Kevin Doyle, a Town Meeting representative from Precinct 6, listed the many town boards on which he serves or has served. He asked Jones what town board he has served on.

“The Republican Town Committee,” Jones said.

“And you feel confident running our town having not been on any town committee?” Doyle said.

“Absolutely,” Jones said. “I’ve talked with the people in the neighborhoods.”

Pat McCarthy, a Town Meeting representative from Precinct 5, asked all four if the proposal for car dealerships would come back to Town Meeting and would they support it.

“We will see it come back,” Quintal said. “It will be in a different location. I will support it again.”

“The town should do everything it can to increase revenue,” Jones said. “There’s no evidence it would do harm to the aquifer.”

Jack Lyons of Great Island Pond asked all four what they considered their most significant contribution to the town.

“I went after the Goldenrod Foundation with facts and research,” Brewster said.

“Community service,” Mahoney said. “I coached Little League baseball, was a Town Meeting representative and served on the Advisory and Finance Committee before being elected selectman.”

“Within two years of first taking office, I worked with 11 unions,” Quintal said. “We decreased the town’s share of health insurance.
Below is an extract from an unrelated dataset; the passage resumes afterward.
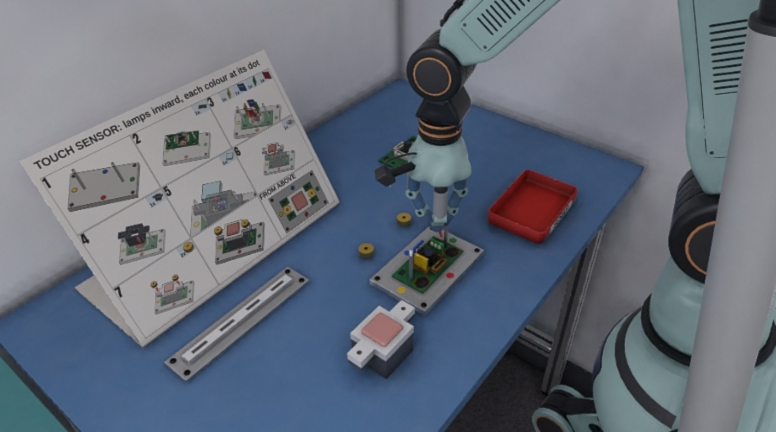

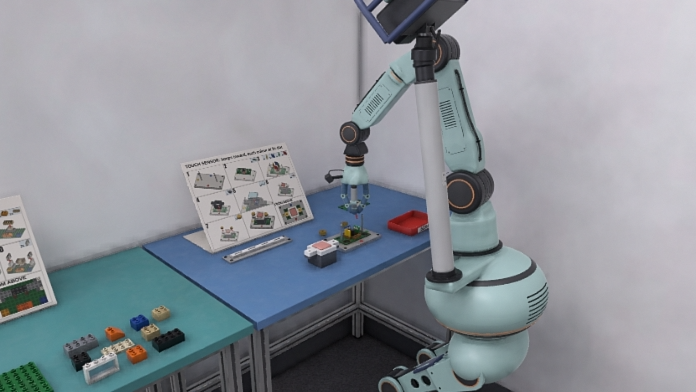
That’s saved the town millions of dollars a year.”

“Opening a small business,” Jones said.

Brewster has said she's exposed the Goldenrod Foundation not as an environmental conservation group, but as a couple from San Fransisco who own two houses on Plymouth Beach, take income tax deductions for donating to their foundation, don’t pay property taxes and intend to end public access to the beach.

Jones led one of the efforts in recent years to replace the Town Meeting form of government with a mayor and council.

When Mahoney said he knows how people feel in difficult economic times, it’s because he’s had to find a new job twice.

Quintal operates Quintal Brothers Produce, a wholesale company, and established the town’s Sept. 11 memorial.

The town election is this Saturday, May 14.